The safe mode entry causing failure to acquire signal during our scheduled pass on last Thursday morning is now well understood. The actions taken by the flight team, to immediately communicate with the spacecraft instead of waiting 24 hours for the spacecraft to communicate with Earth, were commendable. The team did a perfect job of predicting exactly what the environment was while the spacecraft was not in communications with Earth. All commanding decisions gave minimum risk to the spacecraft but with maximum return to the flight team!

On Monday, the STARDUST spacecraft was commanded to exit safe mode with the star camera A controlling the orientation. It has been working flawlessly. Additional fault and memory dumps were performed to ensure the entire spacecraft was free of proton events.
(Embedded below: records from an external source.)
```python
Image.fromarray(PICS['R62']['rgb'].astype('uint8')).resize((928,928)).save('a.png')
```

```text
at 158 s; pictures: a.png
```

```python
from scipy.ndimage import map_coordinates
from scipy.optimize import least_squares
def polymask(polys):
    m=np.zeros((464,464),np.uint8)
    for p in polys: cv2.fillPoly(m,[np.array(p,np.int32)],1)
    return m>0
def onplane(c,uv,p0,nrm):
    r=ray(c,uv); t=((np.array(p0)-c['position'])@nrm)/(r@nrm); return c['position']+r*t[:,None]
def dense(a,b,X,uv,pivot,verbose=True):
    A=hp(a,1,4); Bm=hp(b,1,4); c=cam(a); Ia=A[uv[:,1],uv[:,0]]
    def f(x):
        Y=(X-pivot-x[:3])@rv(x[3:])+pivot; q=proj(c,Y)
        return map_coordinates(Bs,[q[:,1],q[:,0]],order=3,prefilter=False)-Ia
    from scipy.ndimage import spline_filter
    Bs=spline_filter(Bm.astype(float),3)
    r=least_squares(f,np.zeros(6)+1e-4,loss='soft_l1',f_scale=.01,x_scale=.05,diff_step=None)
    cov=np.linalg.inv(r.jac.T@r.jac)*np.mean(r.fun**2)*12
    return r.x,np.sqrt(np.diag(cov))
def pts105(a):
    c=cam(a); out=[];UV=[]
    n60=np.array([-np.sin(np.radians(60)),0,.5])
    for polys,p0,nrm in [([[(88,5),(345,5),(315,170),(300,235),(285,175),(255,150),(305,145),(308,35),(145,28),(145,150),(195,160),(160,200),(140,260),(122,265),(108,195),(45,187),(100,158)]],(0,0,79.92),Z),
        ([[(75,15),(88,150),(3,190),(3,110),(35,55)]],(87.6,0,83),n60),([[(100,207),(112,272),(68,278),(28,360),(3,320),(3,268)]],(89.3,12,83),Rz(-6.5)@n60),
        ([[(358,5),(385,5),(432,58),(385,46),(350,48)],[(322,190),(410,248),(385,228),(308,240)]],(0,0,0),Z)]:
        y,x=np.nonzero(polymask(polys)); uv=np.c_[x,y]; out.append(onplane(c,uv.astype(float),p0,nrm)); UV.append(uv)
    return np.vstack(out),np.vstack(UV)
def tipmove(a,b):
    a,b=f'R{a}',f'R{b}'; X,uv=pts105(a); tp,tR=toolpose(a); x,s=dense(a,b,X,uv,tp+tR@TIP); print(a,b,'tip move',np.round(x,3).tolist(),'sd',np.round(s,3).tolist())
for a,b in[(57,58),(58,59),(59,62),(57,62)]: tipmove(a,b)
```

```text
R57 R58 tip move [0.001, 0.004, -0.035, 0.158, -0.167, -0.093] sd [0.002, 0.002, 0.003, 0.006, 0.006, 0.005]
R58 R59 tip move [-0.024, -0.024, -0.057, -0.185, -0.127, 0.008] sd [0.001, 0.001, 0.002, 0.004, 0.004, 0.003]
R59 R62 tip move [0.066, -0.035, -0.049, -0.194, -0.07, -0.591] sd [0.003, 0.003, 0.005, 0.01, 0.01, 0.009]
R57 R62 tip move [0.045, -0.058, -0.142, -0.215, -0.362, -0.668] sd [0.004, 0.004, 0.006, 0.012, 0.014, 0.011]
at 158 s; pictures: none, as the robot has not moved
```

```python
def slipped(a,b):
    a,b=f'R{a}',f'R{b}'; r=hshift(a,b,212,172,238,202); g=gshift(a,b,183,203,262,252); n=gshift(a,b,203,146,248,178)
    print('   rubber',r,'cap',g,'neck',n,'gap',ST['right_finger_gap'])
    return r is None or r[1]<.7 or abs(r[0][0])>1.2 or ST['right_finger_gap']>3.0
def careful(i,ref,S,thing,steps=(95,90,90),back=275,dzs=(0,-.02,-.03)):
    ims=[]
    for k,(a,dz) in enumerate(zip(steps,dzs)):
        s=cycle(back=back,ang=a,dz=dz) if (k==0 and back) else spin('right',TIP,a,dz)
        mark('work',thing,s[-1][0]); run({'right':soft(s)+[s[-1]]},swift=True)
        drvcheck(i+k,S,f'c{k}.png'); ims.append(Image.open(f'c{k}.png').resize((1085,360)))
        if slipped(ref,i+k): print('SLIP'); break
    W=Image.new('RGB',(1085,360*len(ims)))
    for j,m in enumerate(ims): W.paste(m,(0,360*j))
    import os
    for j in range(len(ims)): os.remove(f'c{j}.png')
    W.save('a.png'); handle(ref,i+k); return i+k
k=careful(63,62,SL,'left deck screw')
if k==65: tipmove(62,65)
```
High praise must be given to the flight team at Lockheed Martin the STARDUST spacecraft operations. Their professionalism in working as a team within LMA and with JPL to quickly understand the spacecraft's state, and then take control of the situation within hours of knowing we had not acquired a signal was to be commended. Appreciation is also given to our fellow planetary missions who worked with us to obtain additional communication time if needed. By quickly understanding the cause of our problem and the state of our spacecraft, the STARDUST team was able to minimize its impact to other missions and their planned tracking.

The spacecraft performed as designed and recovered quickly after the proton stream subsided, demonstrating again the robustness of the spacecraft and flight team.